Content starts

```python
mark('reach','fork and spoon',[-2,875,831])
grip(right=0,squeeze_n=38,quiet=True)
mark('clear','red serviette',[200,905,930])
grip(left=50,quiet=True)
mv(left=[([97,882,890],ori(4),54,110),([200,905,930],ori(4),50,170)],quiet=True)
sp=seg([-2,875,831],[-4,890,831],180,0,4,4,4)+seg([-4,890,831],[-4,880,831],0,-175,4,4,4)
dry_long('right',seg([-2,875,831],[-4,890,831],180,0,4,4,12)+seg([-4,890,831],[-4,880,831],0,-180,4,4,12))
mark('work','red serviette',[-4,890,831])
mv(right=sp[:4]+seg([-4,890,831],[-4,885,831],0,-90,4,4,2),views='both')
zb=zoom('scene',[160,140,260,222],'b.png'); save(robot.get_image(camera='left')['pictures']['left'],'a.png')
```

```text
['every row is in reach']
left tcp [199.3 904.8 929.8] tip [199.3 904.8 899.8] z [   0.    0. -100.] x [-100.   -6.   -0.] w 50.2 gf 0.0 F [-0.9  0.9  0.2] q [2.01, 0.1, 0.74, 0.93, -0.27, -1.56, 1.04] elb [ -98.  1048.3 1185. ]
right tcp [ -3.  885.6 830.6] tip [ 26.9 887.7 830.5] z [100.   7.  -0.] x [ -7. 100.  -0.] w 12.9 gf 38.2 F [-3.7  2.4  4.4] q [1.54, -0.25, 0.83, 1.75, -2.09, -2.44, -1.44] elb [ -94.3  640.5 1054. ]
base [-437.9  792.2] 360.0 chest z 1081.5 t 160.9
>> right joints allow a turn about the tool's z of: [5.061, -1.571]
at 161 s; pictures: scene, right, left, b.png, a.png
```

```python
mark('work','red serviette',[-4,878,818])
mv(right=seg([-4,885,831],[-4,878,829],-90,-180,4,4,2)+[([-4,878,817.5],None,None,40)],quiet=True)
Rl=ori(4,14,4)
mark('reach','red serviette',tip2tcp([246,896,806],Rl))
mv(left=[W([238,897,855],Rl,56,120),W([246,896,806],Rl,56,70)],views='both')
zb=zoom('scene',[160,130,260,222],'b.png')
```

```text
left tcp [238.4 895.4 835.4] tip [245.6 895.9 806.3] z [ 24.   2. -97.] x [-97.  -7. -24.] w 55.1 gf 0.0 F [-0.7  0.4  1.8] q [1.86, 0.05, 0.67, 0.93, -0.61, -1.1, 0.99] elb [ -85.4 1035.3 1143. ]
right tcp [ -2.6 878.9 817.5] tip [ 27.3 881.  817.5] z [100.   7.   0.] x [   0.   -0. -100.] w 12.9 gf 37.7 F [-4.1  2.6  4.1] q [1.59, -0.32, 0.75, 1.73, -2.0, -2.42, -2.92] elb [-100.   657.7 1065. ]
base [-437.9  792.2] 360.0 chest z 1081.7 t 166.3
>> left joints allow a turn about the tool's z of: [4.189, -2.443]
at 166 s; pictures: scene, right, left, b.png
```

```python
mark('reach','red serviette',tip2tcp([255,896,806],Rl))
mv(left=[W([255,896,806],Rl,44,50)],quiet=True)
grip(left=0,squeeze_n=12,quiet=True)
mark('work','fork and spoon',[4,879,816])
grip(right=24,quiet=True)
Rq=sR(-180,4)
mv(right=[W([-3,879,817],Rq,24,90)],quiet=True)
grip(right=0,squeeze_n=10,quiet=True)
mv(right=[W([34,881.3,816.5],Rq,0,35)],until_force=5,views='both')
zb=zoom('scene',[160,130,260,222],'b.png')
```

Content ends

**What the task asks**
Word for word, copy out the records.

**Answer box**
```python
mark('reach','fork and spoon',[-2,875,831])
grip(right=0,squeeze_n=38,quiet=True)
mark('clear','red serviette',[200,905,930])
grip(left=50,quiet=True)
mv(left=[([97,882,890],ori(4),54,110),([200,905,930],ori(4),50,170)],quiet=True)
sp=seg([-2,875,831],[-4,890,831],180,0,4,4,4)+seg([-4,890,831],[-4,880,831],0,-175,4,4,4)
dry_long('right',seg([-2,875,831],[-4,890,831],180,0,4,4,12)+seg([-4,890,831],[-4,880,831],0,-180,4,4,12))
mark('work','red serviette',[-4,890,831])
mv(right=sp[:4]+seg([-4,890,831],[-4,885,831],0,-90,4,4,2),views='both')
zb=zoom('scene',[160,140,260,222],'b.png'); save(robot.get_image(camera='left')['pictures']['left'],'a.png')
```

```text
['every row is in reach']
left tcp [199.3 904.8 929.8] tip [199.3 904.8 899.8] z [   0.    0. -100.] x [-100.   -6.   -0.] w 50.2 gf 0.0 F [-0.9  0.9  0.2] q [2.01, 0.1, 0.74, 0.93, -0.27, -1.56, 1.04] elb [ -98.  1048.3 1185. ]
right tcp [ -3.  885.6 830.6] tip [ 26.9 887.7 830.5] z [100.   7.  -0.] x [ -7. 100.  -0.] w 12.9 gf 38.2 F [-3.7  2.4  4.4] q [1.54, -0.25, 0.83, 1.75, -2.09, -2.44, -1.44] elb [ -94.3  640.5 1054. ]
base [-437.9  792.2] 360.0 chest z 1081.5 t 160.9
>> right joints allow a turn about the tool's z of: [5.061, -1.571]
at 161 s; pictures: scene, right, left, b.png, a.png
```

```python
mark('work','red serviette',[-4,878,818])
mv(right=seg([-4,885,831],[-4,878,829],-90,-180,4,4,2)+[([-4,878,817.5],None,None,40)],quiet=True)
Rl=ori(4,14,4)
mark('reach','red serviette',tip2tcp([246,896,806],Rl))
mv(left=[W([238,897,855],Rl,56,120),W([246,896,806],Rl,56,70)],views='both')
zb=zoom('scene',[160,130,260,222],'b.png')
```

```text
left tcp [238.4 895.4 835.4] tip [245.6 895.9 806.3] z [ 24.   2. -97.] x [-97.  -7. -24.] w 55.1 gf 0.0 F [-0.7  0.4  1.8] q [1.86, 0.05, 0.67, 0.93, -0.61, -1.1, 0.99] elb [ -85.4 1035.3 1143. ]
right tcp [ -2.6 878.9 817.5] tip [ 27.3 881.  817.5] z [100.   7.   0.] x [   0.   -0. -100.] w 12.9 gf 37.7 F [-4.1  2.6  4.1] q [1.59, -0.32, 0.75, 1.73, -2.0, -2.42, -2.92] elb [-100.   657.7 1065. ]
base [-437.9  792.2] 360.0 chest z 1081.7 t 166.3
>> left joints allow a turn about the tool's z of: [4.189, -2.443]
at 166 s; pictures: scene, right, left, b.png
```

```python
mark('reach','red serviette',tip2tcp([255,896,806],Rl))
mv(left=[W([255,896,806],Rl,44,50)],quiet=True)
grip(left=0,squeeze_n=12,quiet=True)
mark('work','fork and spoon',[4,879,816])
grip(right=24,quiet=True)
Rq=sR(-180,4)
mv(right=[W([-3,879,817],Rq,24,90)],quiet=True)
grip(right=0,squeeze_n=10,quiet=True)
mv(right=[W([34,881.3,816.5],Rq,0,35)],until_force=5,views='both')
zb=zoom('scene',[160,130,260,222],'b.png')
```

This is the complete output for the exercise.